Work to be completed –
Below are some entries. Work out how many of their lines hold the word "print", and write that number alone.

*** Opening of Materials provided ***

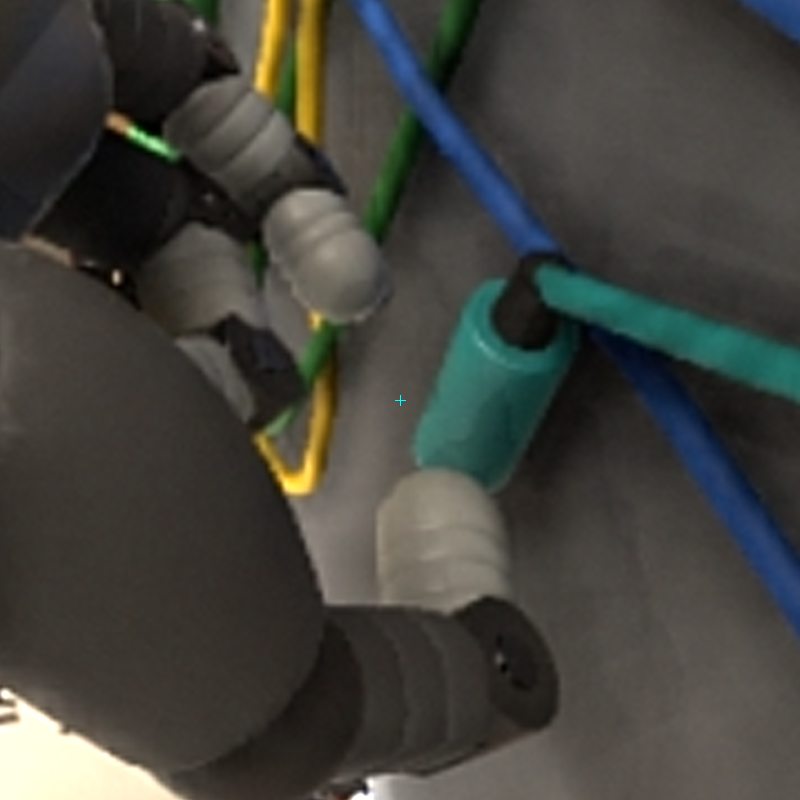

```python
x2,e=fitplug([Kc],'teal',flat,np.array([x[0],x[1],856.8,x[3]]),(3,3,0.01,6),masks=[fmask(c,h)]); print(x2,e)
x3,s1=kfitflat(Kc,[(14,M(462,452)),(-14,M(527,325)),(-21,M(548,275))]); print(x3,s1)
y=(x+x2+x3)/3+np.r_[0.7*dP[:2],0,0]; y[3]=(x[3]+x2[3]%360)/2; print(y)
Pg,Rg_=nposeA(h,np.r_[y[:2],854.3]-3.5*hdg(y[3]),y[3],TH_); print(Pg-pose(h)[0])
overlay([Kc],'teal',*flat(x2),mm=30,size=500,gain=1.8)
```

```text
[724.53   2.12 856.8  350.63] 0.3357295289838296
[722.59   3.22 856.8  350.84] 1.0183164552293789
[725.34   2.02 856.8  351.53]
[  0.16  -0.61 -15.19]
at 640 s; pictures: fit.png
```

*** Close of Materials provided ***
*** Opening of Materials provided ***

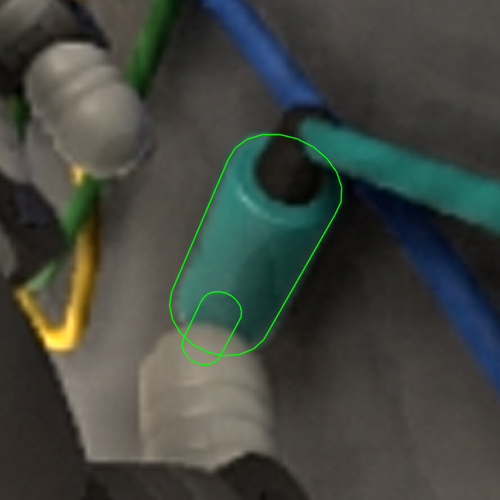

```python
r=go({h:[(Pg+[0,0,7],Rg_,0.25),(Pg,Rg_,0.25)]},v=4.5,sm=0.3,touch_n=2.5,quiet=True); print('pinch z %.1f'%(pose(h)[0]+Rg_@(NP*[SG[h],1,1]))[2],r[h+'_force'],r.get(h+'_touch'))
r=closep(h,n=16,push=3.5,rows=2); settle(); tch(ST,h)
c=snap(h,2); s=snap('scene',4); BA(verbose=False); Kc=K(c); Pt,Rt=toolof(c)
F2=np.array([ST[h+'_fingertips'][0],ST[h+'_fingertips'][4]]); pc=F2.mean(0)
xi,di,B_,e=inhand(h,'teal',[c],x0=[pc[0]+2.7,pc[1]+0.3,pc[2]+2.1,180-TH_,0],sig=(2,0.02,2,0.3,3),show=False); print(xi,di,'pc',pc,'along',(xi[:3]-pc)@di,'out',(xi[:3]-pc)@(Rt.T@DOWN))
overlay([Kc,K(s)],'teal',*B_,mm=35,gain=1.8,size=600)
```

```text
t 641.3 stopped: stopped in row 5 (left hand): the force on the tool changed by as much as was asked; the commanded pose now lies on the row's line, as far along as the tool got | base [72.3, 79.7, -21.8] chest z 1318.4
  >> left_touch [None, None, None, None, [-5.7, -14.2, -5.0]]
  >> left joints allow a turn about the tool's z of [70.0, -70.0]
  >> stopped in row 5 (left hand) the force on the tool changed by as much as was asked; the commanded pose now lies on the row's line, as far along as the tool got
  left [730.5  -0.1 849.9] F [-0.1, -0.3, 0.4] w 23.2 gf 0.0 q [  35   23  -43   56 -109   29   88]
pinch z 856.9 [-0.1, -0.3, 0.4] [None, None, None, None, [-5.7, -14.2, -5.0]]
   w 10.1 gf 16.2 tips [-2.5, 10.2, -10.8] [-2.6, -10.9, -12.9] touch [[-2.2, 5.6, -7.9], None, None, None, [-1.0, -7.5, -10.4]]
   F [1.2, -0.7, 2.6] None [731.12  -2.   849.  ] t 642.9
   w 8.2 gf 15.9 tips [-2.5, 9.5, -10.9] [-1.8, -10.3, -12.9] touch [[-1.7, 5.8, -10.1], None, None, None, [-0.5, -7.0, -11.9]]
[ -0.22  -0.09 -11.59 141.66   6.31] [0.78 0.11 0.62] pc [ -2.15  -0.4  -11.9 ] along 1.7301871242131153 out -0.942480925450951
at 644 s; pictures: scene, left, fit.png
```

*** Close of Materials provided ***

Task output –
6